Потом, все продолжая бить, он повалил мать на пол. Он не помнил себя, и лицо у него было такое страшное, синее, что я закричала. Впрочем, я не одна кричала, — мы все проснулись и кричали в шесть голосов.
Мать тоже кричала, верней не кричала, а голосила каким-то неестественно тонким, напряженным, будто нарочным голосом. Она извивалась на полу и голосила. Почему она не защищалась? Она была красивая, сильная, крупная женщина. Она была, наверно, сильней низкорослого и щуплого отца и, думаю, могла с ним легко справиться. Но она не защищалась и только, когда ее достаточно побили, выбежала во двор.

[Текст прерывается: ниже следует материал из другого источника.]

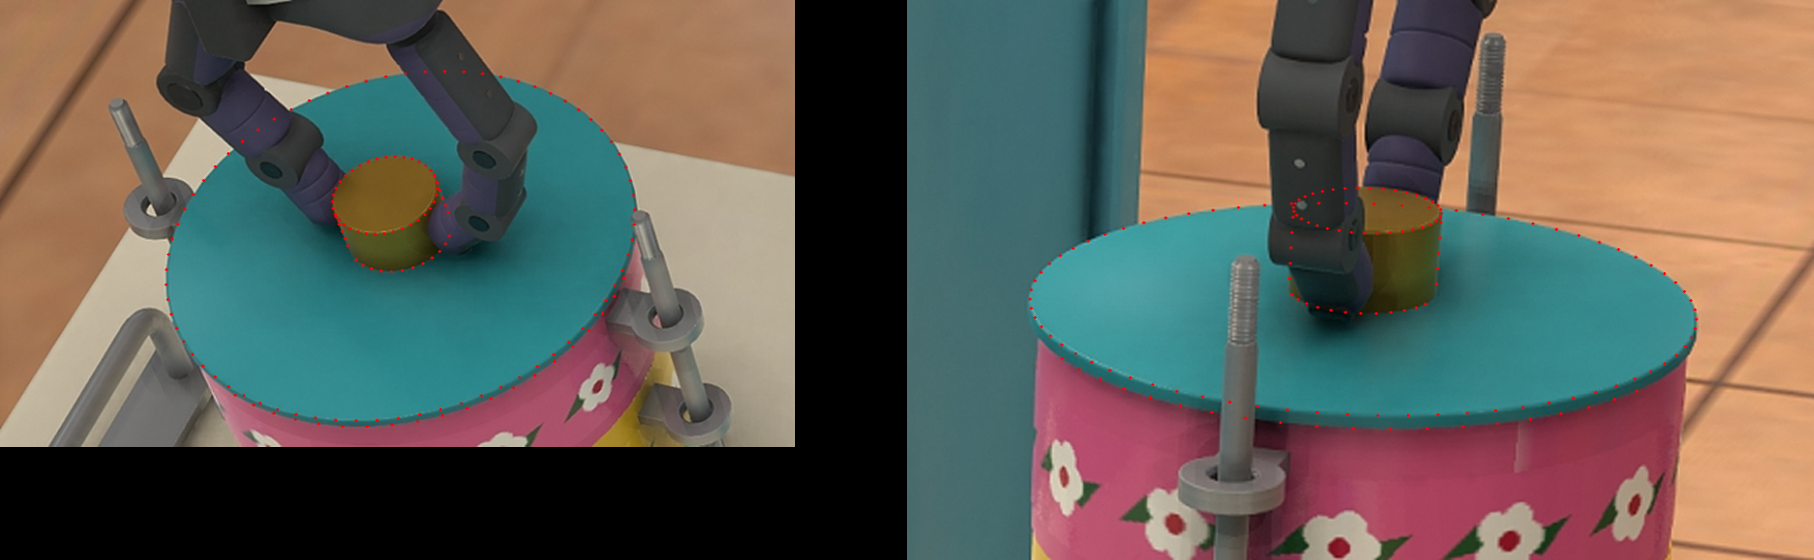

Мы всей оравой высыпали за ней. Она стояла в одной рубашке у косяка наружной двери и всхлипывала. Рубашка была разорвана от ворота до самого подола, и большое сильное тело белело, как пена.
Увидев нас, она запахнула лохмотья рубашки и принялась вытирать нам слезы, успокаивать, утешать. Помню, она обняла меня одной рукой за шею, и я всем телом прильнула к ней. Я плакала так сильно, что долго не могла успокоиться. И теперь я плакала уже не от страха; я плакала от жалости. Мне было жаль мать. Я гладила ее точно так же, как она гладила меня, и утешала точно так же. Во мне проснулась неудержимая нежность. Я смешивала свои слезы с ее слезами, и она вдруг перестала утешать меня. Она уронила свою голову ко мне на плечо и горько плакала и тихонько жаловалась. И тогда странное чувство поднялось в душе моей. Я почувствовала себя подругой этой большой обиженной женщины, и так мы плакали, обнявшись как подруги, как женщины. Я понимала ее горечь, я понимала ее судьбу, может быть смутно предчувствуя свою собственную.
Рядом стоял Сашка, и вид его поразил меня. Это был чертенок — темнолицый и злобный. Его хорошенькое личико было заплакано и искажено яростью. Он стоял насупясь, тяжело дыша, и вдруг выкрикнул с бешенством:
— Я убью его, вот увидишь!
Он топнул ногой — маленький мстительный мужчина — и повторил:
— Убью… Убью…
Он ненавидел отца в эту минуту. Он ненавидел его за то, что он бьет мать. Это был смешной и жалкий гнев, который ровно ничего не значил. Но я знаю уже не смешную неприязнь, которая на всю жизнь осталась у него к отцу от тех детских лет.